The bank said it would increase its quarterly dividend by 10 cents to $ 1 per share and plans to repurchase up to 24 million of its shares as it reported higher fourth-quarter earnings, while also announcing an accelerated shift. to digital for its international banking division.
Shareholder payout increase and share repurchase plan follow a decision by the Office of the Superintendent of Financial Institutions earlier this month to lift COVID-19 restrictions and allow regulated banks and insurers federal government to increase dividends, resume share buybacks and increase executive compensation.
Scotiabank chief executive Brian Porter said on a conference call Tuesday with an analyst that the payment increases come as the bank has more than recovered from the effects of the outbreak.
“Our industries have returned to or exceeded pre-pandemic profit levels. “
He said the pandemic had also accelerated the pace of digital adoption in its international division and that the trend had not reversed as the pandemic receded.
“Obviously the pandemic has changed a lot of things in terms of customer preference… our digital sales in our international operations have doubled since 2019. That’s a lot. “
In response, Scotiabank said it was taking a restructuring charge of $ 126 million as it cut its international branches by 10% and full-time staff by 7% to create savings of a similar amount. next year.
The cuts must continue in its operations in Latin America and the Caribbean, where the bank said it has seen digital adoption rise from 35% to 50% in most countries, and to over 65% in Chile and in Colombia.
Porter said, however, that the bank does not see the same trend nationally.
“The acceleration and adoption of digital internationally is much faster than here in Canada in terms of customer preference, and we need to be aware and aware of this. “
The pandemic has also altered home buying habits and contributed to a sharp rise in house prices in Canada, particularly relative to earnings, but Dan Rees, group head of Canadian banking at Scotiabank, said said he expects lower demand in the future.
“We believe the offer supports price appreciation.

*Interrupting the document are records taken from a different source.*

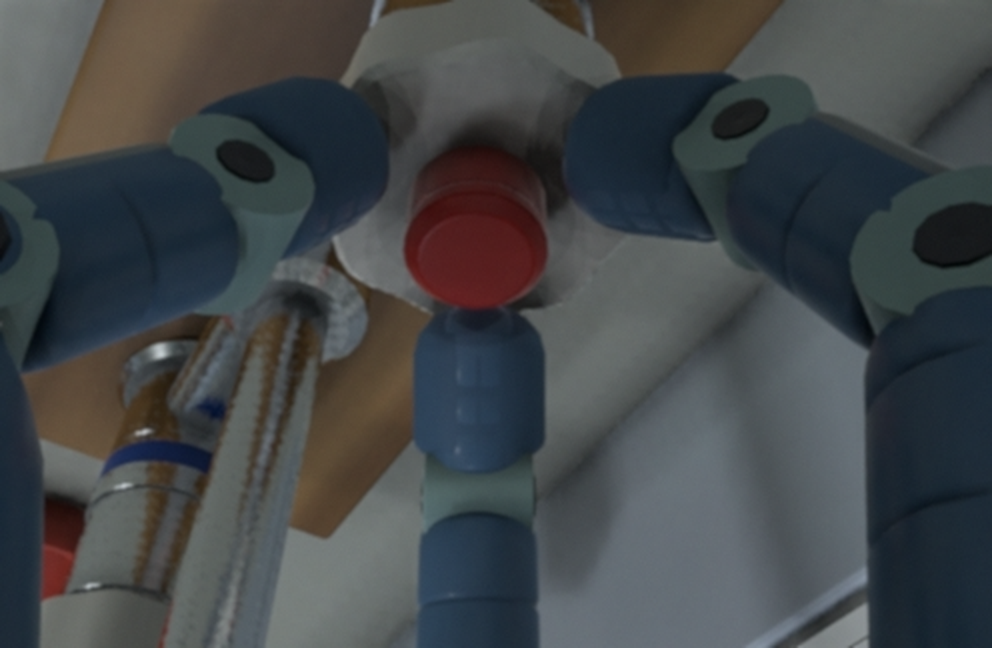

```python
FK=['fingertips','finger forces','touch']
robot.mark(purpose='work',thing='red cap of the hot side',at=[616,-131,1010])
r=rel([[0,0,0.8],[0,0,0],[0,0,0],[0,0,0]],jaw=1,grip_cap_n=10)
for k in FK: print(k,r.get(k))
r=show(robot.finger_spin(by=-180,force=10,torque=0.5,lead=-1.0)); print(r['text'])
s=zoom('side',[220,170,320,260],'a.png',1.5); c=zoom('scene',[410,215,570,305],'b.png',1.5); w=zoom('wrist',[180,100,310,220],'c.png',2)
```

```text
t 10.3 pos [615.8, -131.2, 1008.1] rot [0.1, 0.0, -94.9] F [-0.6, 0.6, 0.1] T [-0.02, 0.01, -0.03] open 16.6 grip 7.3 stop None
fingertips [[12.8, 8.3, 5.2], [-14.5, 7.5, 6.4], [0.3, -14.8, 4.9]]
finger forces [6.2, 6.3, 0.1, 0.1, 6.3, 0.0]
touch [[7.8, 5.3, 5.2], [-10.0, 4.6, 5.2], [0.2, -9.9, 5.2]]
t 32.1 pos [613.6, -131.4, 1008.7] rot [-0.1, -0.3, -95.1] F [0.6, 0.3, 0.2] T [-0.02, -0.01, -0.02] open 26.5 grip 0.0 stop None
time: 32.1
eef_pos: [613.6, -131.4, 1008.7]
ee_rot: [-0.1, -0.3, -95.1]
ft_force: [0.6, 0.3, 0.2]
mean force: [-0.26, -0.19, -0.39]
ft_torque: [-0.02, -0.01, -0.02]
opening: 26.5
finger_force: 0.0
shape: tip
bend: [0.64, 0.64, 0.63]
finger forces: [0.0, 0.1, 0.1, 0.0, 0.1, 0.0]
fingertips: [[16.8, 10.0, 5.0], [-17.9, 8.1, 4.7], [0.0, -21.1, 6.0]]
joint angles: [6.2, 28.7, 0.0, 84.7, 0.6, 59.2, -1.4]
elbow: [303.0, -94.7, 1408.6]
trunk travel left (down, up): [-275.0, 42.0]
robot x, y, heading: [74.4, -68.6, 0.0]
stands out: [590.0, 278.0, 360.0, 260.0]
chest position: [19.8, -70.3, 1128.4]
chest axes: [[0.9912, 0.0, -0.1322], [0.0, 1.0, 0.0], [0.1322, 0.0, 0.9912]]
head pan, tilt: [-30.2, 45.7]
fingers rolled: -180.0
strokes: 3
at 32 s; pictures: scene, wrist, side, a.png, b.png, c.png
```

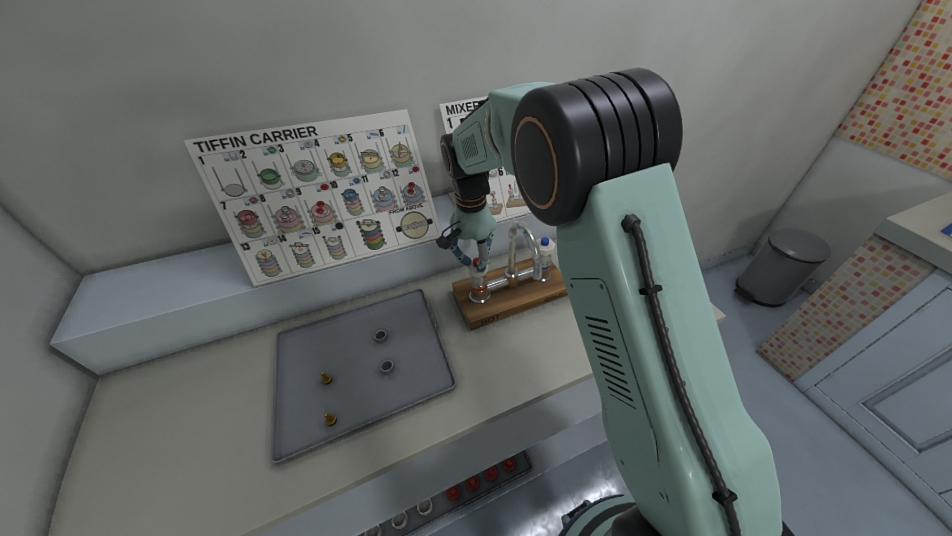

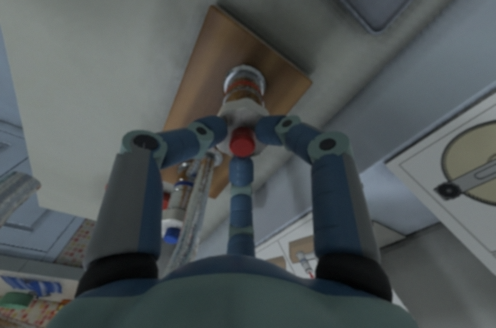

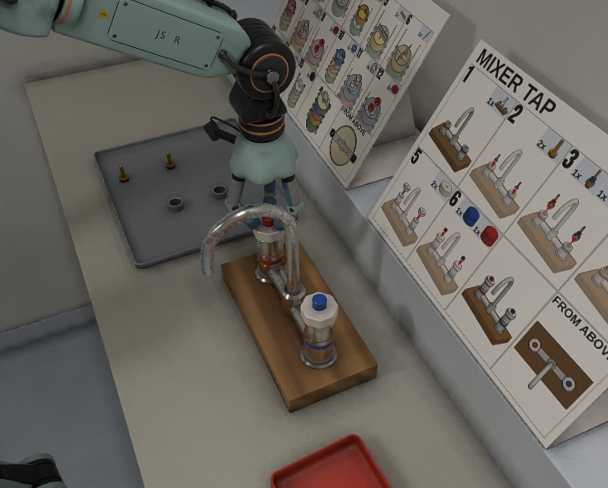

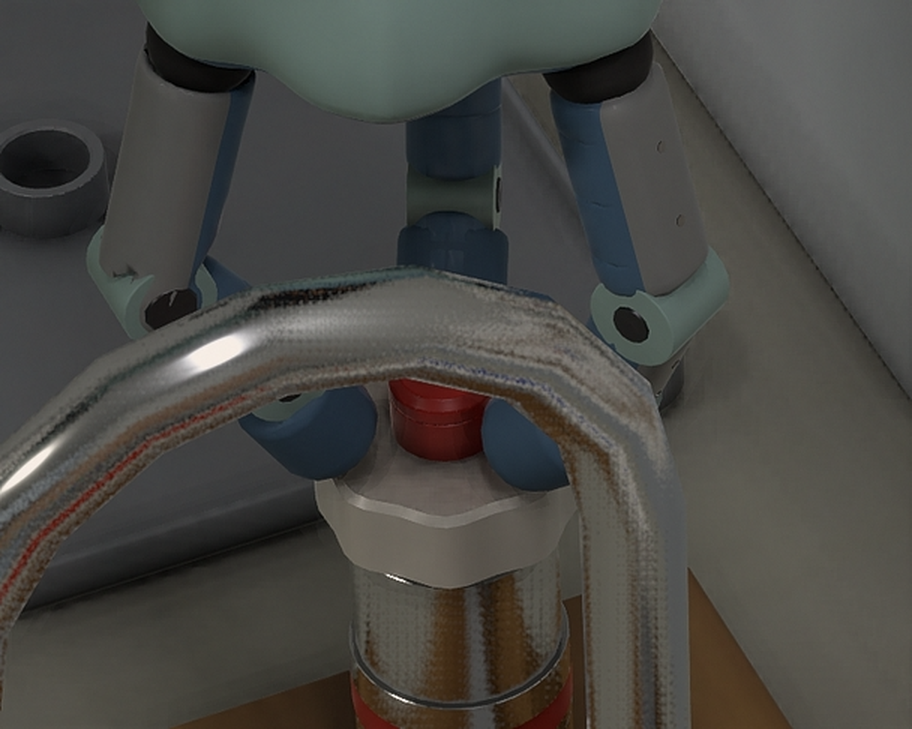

And while that persists, if rates go up earlier in the year, as I think many of us expect, we expect that to slow demand. “
He said the money passed down from families would be an important support for mortgage growth in the future, while minimizing risk by noting the high credit scores of borrowers and the lack of growth in HELOC loans.
For the fourth quarter, Scotiabank said its net income was nearly $ 2.6 billion or $ 1.97 per diluted share for the quarter ended Oct. 31, compared to $ 1.9 billion or $ 1.42 per diluted share in the same quarter last year.
Revenue totaled nearly $ 7.7 billion, up from $ 7.5 billion a year ago.
On an adjusted basis, Scotiabank said it earned $ 2.10 per diluted share, up from adjusted earnings of $ 1.45 per diluted share in the fourth quarter of last year.
Analysts on average expected Scotiabank to make adjusted earnings of $ 1.90 per share, according to data compiled by financial market data firm Refinitiv.
The profit increase came as the bank’s credit loss provisions fell to $ 168 million in the fourth quarter, from $ 1.13 billion in the same quarter last year and $ 380 million in the third. trimester.
“The write-backs of credit loss provisions boosted this performance, and this is mainly due to improved macroeconomic forecasts and strong credit quality,” said Carl De Souza, senior vice president and head of banking team at DBRS Morningstar.
He said a key area going forward will be non-mortgage growth, including credit card loan balances that aren’t growing much yet as customers always have extra cash.
“Mortgage balances drove loan volumes, but going forward we would like to see what happens with non-mortgage volumes. “
Scotiabank said its Canadian banking operations brought in $ 1.2 billion, up from $ 778 million in the same quarter last year.
International banking earned $ 528 million, up from $ 263 million a year ago, while global wealth management earned $ 385 million, up from $ 323 million. Banks and global markets earned $ 502 million, compared to $ 460 million.
For its full year, Scotiabank said it earned nearly $ 10 billion or $ 7.70 per diluted share on $ 31.3 billion in revenue, compared to profit of nearly $ 6.9 billion or $ 5.30 per diluted share on $ 31.3 billion in revenue a year earlier.
Scotiabank’s adjusted earnings for the full year were $ 7.87 per diluted share, compared to $ 5.36 per diluted share.